Baling loose hay

BearGap

Member
We have had a pretty good year with 2 cuttings and good pasture growth, so we have an unusually large pile of loose hay in the barn where we want to store the 3rd cutting. I am thinking of trying to bale it by tossing it into the NH 311 baler driven by an IH 674 tractor, but concerned that there will be very loose bales that will fall apart since we can't toss it in as fast as when picking up from windrows. Any suggestions? Should I slow the tractor/PTO down from the normal 540 speed to allow us to keep up?
 
About 60 years ago when I was a teenager and Dad used to thrash all are oats with a thrashing mill and blow the straw into a pile outside, we would bale it later by forking into the baler.
Dad would run the tractor about half the normal RPM and he would tighten the bale chamber adjustment to make proper bales.
 
Park your baler as close to the hay as you can. If you don't have a ground level pile of hay you can pull up to, then make one and put your loose hay there.

Pitch hay into the feeder house with 2 people alternating throws. Might work better if one of ya is left handed. Have a third person stacking the bales back behind the baler.

If you feel your feeding adequate hay to the baler, and it is still making loose bales, then tighten your compaction adjustment down some.

It'll be very helpful if your baler makes nice tight square bales during normal use. Because if it don't, it will worsen with this method of baling.

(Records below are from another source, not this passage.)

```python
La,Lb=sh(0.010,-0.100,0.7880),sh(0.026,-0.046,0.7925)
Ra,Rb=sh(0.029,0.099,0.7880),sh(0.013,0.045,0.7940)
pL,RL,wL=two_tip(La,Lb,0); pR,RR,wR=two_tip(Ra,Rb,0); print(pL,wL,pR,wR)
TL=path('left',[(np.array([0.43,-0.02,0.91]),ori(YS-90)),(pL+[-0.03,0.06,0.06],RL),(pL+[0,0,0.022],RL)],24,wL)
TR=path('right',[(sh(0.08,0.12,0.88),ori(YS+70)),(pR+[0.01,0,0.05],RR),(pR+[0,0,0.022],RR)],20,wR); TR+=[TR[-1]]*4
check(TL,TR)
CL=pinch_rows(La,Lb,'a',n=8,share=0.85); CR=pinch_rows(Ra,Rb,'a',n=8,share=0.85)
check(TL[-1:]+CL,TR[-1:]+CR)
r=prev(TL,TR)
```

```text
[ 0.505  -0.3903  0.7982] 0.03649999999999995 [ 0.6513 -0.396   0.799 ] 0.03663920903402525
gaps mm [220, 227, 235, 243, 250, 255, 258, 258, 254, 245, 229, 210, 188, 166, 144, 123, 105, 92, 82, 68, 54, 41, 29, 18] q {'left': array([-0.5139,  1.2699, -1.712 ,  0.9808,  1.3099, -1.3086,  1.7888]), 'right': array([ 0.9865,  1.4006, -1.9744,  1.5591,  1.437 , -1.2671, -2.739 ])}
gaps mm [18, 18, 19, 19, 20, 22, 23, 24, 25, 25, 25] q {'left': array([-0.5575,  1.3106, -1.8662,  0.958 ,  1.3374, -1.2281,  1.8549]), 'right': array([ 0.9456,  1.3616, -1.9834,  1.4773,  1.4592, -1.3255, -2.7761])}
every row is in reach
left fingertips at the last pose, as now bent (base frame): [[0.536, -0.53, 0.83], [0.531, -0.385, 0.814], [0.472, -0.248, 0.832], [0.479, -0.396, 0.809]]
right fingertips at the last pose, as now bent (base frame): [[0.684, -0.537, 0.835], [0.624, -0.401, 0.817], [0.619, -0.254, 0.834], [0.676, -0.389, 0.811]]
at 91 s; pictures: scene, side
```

I have done it by myself a little bit. But your busier then a cat on a hot tin roof in trying to do it, and you end up with a percentage of messed up bales that'll need to be taken apart and sent through again. Better to have the extra people to make things go smoother.
 
I would think it would be similar to going through a thin spot in the field so if you know how your baler handles that then I would think you'd have an idea what hand feeding will do. As has been suggested if you slow down the baler you could keep up better and not have a problem.
 
Tighten down the tension cranks evenly on the chamber until you get a bale that is the right density. The tractor, you could almost run at 1/4 throttle & still make tight bales. You can always throw an extra wedge set in the chamber if the bales are still loose.

Mike
 
Never had a problem doing that. If anything the bales came out HEAVIER than normal because the hay had already been baled and compressed once.

The only way it would be loose is if you're starting with an empty baler, and that'll only be the first few bales.

Just pull up with the baler, set it to normal operating speed, and start forking.